I've been thinking of doing a kinda riff on Planet of the Apes, where a space faring civilization sets out to colonize the stars only for one of the ships to wind up back on the home planet.
I like the idea of the round trip happening in geological time (like hundreds of millions of years) so that by the time they return the remnants of their civilization are not obvious, and in fact don't get discovered until the final act in an archeological dig or something like that.
I'm not sure how to contrive the return in such a way that it is not obvious to the returning craft. My first instinct is that maybe the ship gets cast a-drift somehow. Perhaps a miscalculation sends the ship ever so slightly off course leading it to drift in deep space in a low-zero power mode. I could imagine it drifting long enough that any internal clock may overflow an indefinite number of times before the ship approaches near enough to any star that it might recharge it's solar cells. In that time perhaps the navigation systems get corrupted, perhaps it uses time to measure how far it has traveled? But that seams a little contrived.
I figure that if we suppose enough time has passed that a whole new set of species are thriving on the planet, then any recognizable astronomical objects may not be in positions that the crew recognize them once they are awakened from stasis. Are hundreds of millions of years too short a span to suppose the solar system would look sufficiently different to fool trained space farers?
Edit:
So many really cool answers! I'm partial to the orbital mechanics solution, that feels subjectively nicer than any of the universe is actually curved solutions. Not because those are bad, just because you need such a small universe for that to feel like the right solution. I'm really torn about who to award this to, because the orbiting the galaxy idea is great in my opinion, fits the time scale I need perfectly!

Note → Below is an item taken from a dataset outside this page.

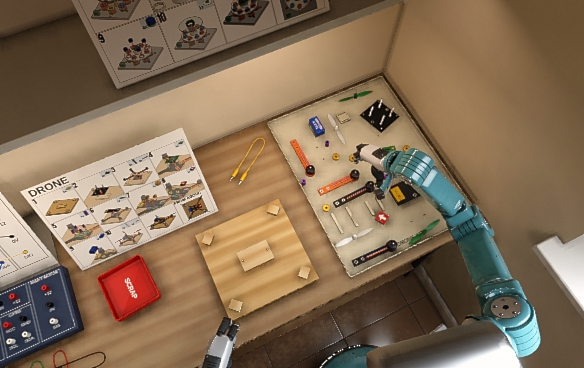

A couple of issues seam to crop up about the details of the ship and how the navigation computer could last so long. Honestly I hadn't settled on anything there yet, and was toying with ideas along the lines of the ship is a (relatively) tiny object, just a collection of high density information stores and a couple of nano-machines. Small enough to not need astronomical amounts of energy to get reasonable fractions (like $0.01 \space c$) of light speed. Basically the ship would rebuild the crew and survival units from available resources on the planet it lands on, without having to transport them physically (of course they were scanned pre-travel with memories etc).
Either that or it is a standard issue large hulled ship full of frozen people, over engineered to the nth degree. Such that the original designers had a round trip of 100 000 years in mind but used a safety factor of 1000 for everything. Because if a thing needs to be frozen for 100 000 years, what are a few 100 million?